Rapat Penyusunan Mekanisme Rantai Pasok Batubara Dalam Negeri (3 Oktober 2019)

Ditjen Minerba  dibawah Direktorat Pembinaan Program Minerba mengadakan pertemuan pada tanggal 3 Oktober 2019 di Fave Hotel Bogor membahas penyusunan mekanisme rantai pasok batubara dalam negeri. Pertemuan ini dipimpin oleh Dedi Supriyanto selaku Kasi Pemanfaatan Minerba, acara ini bertujuan untuk merancang skema rantai pasok industri batubara dalam negeri yang terintegrasi dimulai dari produsen batubara, proses distribusi dan pengangkutan sampai ke pengguna batubara untuk menjamin keamanan suplai batubara dalam negeri dengan tetap mengedepankan keekonomian.

Dalam rapat tersebut, pihak Ditjen Minerba mengundang pihak PLN  yang diwakili oleh Tri Susanto (VP RPB), dari Tekmira diwakili oleh Triswan Suseno, serta perwakilan dari Kemenhub. Adapun wakil dari pelaku usaha diwakili oleh APBI yang dalam hal ini Hendra Sinadia Direktur Eksekutif APBI.

Rapat ini dilaksanakan dengan latar belakang beberapa hal yaitu perlunya  jaminan atas keamanan pasokan batubara untuk kebutuhan  dalamm negeri, adanya sejumlah PLTU yang dipasok oleh produsen batubara dengan jarak yang cukup jauh sehingga tidak ekonomis, adanya harga khusus batubara yang perlu di review kembali serta banyaknya perusahaan yang tidak memiliki pangsa pasar DMO batubara karena ketidaksesuaian  spesifikasi batubara.

Lebih lanjut dalam rapat  ini dilakukan pembahasan bahwa untuk mendapatkan mekanisme rantai pasok DMO batubara  yang  sesuai maka  perlu disusun rangkaian  kerja meliputi tahapan Input, Proses, dan Output.

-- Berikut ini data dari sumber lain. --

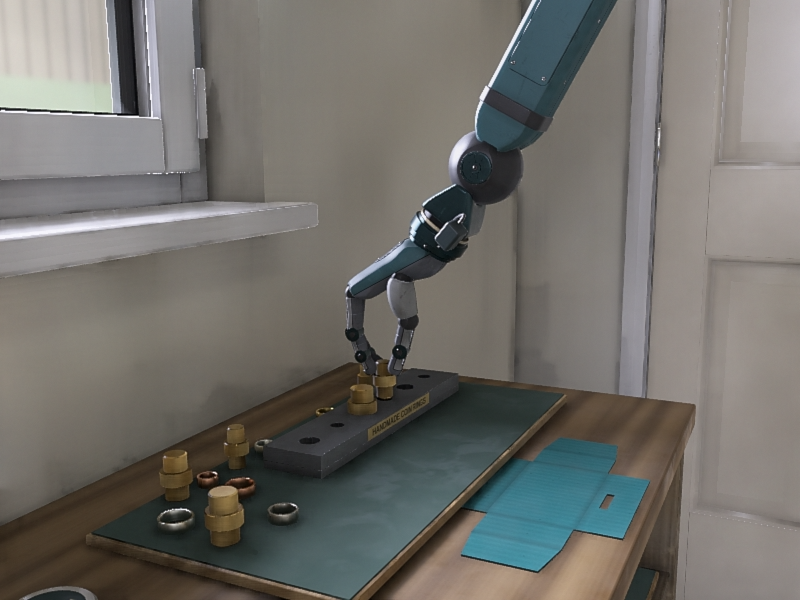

Penekanan dalam tahapan Input terkait semua produsen batubara harus terintegrasi dengan aplikasi MOMI dan Minerba, selain itu semua data pelabuhan  dan terminal khusus batubara harus terintegrasi dengan Ditjen Kepelabuhan dan Pengerukan, Ditjen Perhubungan Laut serta aplikasi  MOMI. Lebih lanjut  bahwa semua data PLTU  harus terintegrasi dengan  data Ditjen Gatrik dan PLN, dan yang terakhir  dalam tahapan Input ini semua pengguna  batubara selain  PLTU harus terintegrasi dengan Kemenperin dan Asosiasi.

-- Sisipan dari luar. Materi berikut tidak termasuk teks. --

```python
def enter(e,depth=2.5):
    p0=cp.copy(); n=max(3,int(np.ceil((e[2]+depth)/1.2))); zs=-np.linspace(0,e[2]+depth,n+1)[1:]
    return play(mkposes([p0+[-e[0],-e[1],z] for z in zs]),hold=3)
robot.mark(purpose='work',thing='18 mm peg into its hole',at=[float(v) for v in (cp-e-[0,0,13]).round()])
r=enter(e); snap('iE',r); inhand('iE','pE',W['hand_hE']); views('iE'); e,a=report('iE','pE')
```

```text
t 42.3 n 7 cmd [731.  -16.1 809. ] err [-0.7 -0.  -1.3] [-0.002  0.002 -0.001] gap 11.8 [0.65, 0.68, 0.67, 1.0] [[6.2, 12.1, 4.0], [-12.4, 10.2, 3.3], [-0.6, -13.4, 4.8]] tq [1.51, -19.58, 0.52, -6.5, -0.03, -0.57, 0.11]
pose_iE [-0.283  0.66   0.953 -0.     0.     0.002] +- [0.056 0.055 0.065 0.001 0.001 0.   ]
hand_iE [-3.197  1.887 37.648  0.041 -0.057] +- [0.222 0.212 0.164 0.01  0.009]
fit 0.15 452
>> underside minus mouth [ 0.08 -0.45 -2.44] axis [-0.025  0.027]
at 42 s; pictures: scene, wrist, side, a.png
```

Selanjutnya dalam tahapan Proses perlu dilakukan  pemetaan  rantai  pasok DMO batubara yang existing, kemudian perlu dilakukan analisis  dan optimasi  yang  selanjutnya  dilakukan penyusunan  rantai pasok DMO  batubara  terintegrasi  yang lebih optimal. 

Terakhir adalah tahapan Output, dimana  tujuan tahapan ini tersedianya  skema rantai pasok yang terintegrasi serta tersedianya  perencanaan geospasial  yang mendukung pemenuhan kebutuhan batubara  domestik yang dapat diakses pada aplikasi MOMI dan data tersebut dapat dijadikan bahan pertimbangan untuk penentuan harga batubara.

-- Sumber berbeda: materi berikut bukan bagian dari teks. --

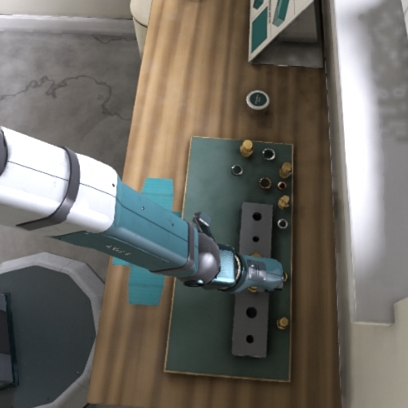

Menurut pemerintah, manfaat dari pembahasan ini pun ada 2 yaitu bagi pihak pemerintah dan bagi perusahaan, bagi pemerintah mendapatkan beberapa manfaat  yaitu pertama terjaminnya kebutuhan batubara PLTU dan pengguna lainnya, kedua meningkatkan penggunaan batubara dalam negeri dan yang ketiga sebagai bahan pertimbangan untuk kebijakan harga batubara dalam negeri. Oleh karena itu, pemetaan penyediaan infrastruktur batubara sangatlah penting agar dapat tercapai efisiensi dalam pasokan batubara. Salah satu case yang sering diangkat adalah pasokan batubara ke PLTU di Nagan Raya Aceh yang dipasok dari Kalimantan Selatan sementara tidak jauh dari PLTU tersebut terdapat konsesi IUP batubara yang memiliki spesifikasi batubara yang dibutuhkan oleh PLTU tersebut.

Sementara manfaat  bagi perusahaan pertambangan batubara  yaitu pertama tersedianya pangsa pasar penjualan dalam negeri yang sudah menjadi kewajiban perusahaan dan tersedianya batubara dengan kualitas yang dibutuhkan oleh pengguna.